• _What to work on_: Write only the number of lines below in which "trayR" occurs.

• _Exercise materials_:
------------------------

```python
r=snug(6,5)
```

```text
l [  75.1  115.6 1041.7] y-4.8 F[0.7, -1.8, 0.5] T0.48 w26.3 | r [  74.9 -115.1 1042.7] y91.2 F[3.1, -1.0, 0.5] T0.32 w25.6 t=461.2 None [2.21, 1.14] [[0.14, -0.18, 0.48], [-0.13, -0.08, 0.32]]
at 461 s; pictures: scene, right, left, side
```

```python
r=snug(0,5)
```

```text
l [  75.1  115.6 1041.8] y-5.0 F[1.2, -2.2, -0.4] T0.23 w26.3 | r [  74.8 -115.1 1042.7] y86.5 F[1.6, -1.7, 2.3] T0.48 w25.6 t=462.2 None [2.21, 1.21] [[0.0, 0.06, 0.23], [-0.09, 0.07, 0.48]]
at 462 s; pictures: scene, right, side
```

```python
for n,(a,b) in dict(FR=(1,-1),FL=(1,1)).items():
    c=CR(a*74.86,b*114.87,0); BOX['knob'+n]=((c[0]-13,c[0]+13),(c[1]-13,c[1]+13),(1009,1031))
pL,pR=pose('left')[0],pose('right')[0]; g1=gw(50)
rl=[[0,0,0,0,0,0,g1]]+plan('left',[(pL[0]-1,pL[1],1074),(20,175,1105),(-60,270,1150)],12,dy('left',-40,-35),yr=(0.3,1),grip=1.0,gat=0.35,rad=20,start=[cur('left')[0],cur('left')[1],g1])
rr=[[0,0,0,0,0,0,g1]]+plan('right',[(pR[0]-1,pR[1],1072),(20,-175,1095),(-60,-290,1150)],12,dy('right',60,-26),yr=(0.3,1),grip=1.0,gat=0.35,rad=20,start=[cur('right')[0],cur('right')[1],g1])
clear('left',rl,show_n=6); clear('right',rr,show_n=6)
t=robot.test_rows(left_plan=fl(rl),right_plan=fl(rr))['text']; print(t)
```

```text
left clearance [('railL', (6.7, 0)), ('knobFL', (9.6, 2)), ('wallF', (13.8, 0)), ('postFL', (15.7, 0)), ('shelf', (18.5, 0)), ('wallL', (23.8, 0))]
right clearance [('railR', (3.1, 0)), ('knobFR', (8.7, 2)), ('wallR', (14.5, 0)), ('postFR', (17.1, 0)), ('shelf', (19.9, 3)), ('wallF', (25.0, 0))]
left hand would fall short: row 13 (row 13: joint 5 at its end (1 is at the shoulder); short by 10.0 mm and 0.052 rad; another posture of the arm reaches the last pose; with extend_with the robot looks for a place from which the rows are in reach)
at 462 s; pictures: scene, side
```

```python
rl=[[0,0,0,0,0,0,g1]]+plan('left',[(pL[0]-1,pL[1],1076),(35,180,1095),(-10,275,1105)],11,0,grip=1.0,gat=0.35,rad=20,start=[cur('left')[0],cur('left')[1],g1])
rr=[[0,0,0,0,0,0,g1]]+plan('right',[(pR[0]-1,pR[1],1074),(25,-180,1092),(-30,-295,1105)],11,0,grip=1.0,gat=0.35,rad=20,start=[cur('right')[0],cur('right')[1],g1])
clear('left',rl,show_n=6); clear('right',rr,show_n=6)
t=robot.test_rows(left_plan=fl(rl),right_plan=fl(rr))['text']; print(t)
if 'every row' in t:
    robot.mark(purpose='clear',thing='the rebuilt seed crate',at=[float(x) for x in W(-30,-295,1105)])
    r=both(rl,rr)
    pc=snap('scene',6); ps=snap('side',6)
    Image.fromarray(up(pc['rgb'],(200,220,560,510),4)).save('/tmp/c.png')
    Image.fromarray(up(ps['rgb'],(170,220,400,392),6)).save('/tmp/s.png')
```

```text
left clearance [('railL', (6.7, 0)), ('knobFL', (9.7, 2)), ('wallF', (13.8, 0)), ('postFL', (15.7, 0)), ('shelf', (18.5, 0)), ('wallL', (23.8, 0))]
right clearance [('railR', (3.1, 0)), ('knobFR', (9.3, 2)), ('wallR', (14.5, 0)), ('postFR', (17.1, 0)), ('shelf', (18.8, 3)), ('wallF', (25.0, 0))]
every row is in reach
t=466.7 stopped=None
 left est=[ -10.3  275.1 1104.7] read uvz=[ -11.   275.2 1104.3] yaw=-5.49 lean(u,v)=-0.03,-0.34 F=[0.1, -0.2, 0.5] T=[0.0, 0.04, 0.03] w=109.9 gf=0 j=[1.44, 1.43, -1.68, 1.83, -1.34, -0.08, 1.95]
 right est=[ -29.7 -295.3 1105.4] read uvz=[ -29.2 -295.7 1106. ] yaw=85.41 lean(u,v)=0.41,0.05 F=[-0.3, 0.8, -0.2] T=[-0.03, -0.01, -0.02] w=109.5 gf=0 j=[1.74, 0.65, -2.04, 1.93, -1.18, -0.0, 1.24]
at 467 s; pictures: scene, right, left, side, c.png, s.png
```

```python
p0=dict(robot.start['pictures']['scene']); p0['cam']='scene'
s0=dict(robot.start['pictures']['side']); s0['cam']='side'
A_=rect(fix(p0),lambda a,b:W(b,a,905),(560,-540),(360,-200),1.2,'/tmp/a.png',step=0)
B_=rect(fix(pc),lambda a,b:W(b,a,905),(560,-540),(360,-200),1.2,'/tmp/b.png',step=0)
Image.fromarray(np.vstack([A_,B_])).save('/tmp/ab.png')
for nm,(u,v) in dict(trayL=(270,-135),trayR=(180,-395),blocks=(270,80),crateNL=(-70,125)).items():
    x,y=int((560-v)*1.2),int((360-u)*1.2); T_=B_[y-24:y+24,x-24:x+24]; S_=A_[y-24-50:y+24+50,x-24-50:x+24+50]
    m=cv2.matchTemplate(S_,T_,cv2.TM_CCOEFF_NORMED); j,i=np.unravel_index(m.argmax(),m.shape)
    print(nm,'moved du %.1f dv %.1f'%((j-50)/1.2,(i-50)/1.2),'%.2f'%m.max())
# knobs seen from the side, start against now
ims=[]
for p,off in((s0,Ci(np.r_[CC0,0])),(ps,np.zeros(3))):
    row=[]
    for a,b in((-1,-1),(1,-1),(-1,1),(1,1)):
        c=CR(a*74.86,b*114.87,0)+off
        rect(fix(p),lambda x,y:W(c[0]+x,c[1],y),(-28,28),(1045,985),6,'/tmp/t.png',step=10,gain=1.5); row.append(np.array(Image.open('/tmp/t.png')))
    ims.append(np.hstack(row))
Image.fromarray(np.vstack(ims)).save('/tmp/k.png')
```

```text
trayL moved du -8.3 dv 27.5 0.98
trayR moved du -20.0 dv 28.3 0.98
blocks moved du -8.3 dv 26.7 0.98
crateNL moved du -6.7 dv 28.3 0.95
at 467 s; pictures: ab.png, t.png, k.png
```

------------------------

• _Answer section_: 2